I didn't mean to imply that it is ok for them to play God.
We are talking about those patients that WILL die, that ARE dying and being kept alive via machines or other artificial methods, and there is no cure or treatment.
I don't consider turning off a machine nudging someone to death.
It's a combination of with holding life sustaining treatment (think of Bipap) and titrating the morphine up so the patient doesn't feel like they are suffocating to death (that's really what the morphine is for, pain caused by the passing into death).

Paul, I forget, where do you live? End of life planning is all in the hands of the family, not in Drs or RNs hands, if you're in the U.S. If you're in a socialized medical world (like the UK for example), the family nor the patient decides. The hospital does then the laws of socialized medicine if there is disagreement (which the hospitals follow or are supposed to).

It's been years since I've helped someone die without pain, now I'm in a world where one of my main populations are chronically ill children. Now there are complex ethical dilemmas especially form birth to kid/teen age, increasing interventions needed for bodies that will degrade in function until death, decisions of if babies to drug addicts should really go home with mom and dad (they almost always do and some die because of it, because of our laws and ignoring nursing input). I could go on so I'll stop.

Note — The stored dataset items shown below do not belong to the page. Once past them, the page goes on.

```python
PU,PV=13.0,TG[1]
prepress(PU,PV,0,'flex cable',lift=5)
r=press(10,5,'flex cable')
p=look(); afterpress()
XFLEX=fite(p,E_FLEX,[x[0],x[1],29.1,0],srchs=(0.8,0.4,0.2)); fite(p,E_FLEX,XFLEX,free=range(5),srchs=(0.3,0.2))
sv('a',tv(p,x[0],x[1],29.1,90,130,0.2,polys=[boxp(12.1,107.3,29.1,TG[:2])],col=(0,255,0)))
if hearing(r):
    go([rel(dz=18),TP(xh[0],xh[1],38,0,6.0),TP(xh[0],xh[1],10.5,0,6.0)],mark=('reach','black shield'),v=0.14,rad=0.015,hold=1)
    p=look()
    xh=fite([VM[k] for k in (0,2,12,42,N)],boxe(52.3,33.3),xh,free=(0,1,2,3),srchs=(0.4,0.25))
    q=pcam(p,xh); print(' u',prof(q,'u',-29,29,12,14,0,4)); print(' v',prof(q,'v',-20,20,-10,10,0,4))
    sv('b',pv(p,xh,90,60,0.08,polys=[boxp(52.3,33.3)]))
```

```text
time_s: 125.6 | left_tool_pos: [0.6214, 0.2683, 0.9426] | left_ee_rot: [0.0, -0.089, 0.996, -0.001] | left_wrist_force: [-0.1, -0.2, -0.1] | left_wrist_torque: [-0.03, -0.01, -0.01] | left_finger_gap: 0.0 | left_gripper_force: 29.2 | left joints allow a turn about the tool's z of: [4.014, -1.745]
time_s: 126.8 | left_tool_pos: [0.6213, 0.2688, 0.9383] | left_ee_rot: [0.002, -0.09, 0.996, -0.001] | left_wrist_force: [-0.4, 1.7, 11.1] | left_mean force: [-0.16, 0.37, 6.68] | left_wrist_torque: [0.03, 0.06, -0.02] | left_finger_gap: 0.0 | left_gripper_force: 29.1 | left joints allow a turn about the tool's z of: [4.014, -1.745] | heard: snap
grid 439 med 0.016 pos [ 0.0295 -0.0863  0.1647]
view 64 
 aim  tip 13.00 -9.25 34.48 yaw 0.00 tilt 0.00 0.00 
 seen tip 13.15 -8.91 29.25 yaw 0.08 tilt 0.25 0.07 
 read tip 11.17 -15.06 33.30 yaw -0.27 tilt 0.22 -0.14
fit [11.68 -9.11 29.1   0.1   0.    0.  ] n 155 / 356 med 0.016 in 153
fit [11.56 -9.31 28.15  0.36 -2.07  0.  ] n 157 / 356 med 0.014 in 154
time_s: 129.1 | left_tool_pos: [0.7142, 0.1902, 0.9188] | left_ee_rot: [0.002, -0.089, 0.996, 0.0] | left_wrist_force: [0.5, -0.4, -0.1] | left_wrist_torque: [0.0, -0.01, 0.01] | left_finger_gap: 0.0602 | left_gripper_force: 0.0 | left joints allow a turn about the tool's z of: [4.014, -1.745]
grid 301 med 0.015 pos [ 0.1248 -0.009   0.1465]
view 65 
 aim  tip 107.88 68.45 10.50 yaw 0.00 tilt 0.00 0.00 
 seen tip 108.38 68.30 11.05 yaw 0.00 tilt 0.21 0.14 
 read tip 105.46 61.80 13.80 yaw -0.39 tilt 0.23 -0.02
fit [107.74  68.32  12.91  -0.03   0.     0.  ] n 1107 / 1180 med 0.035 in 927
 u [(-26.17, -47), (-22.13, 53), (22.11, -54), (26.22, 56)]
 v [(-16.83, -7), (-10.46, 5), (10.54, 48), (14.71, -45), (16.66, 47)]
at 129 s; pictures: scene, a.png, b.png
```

As Melanie said, I have no idea how they are justifying mentally ill persons to be competent enough to make the decision to end ones own life. Shows mental illness in the decision making process of higher ups (all too common...).

Re: Euthanasia for Unbearable Mental Illnesses

Posted: Tue Sep 19, 2017 5:08 am
by PaulSacramento
I am in Canada.

Helping someone die without pain is one thing, killing them is another.
I don't think that anyone has issues with allowing someone one to die and giving them meds to ease the pain and suffering.
Meds that "speed" up the process may be a gray area I guess, for some.

Killing someone outright ( use of inert gas for example) is wrong since it is, well, the taking of a life.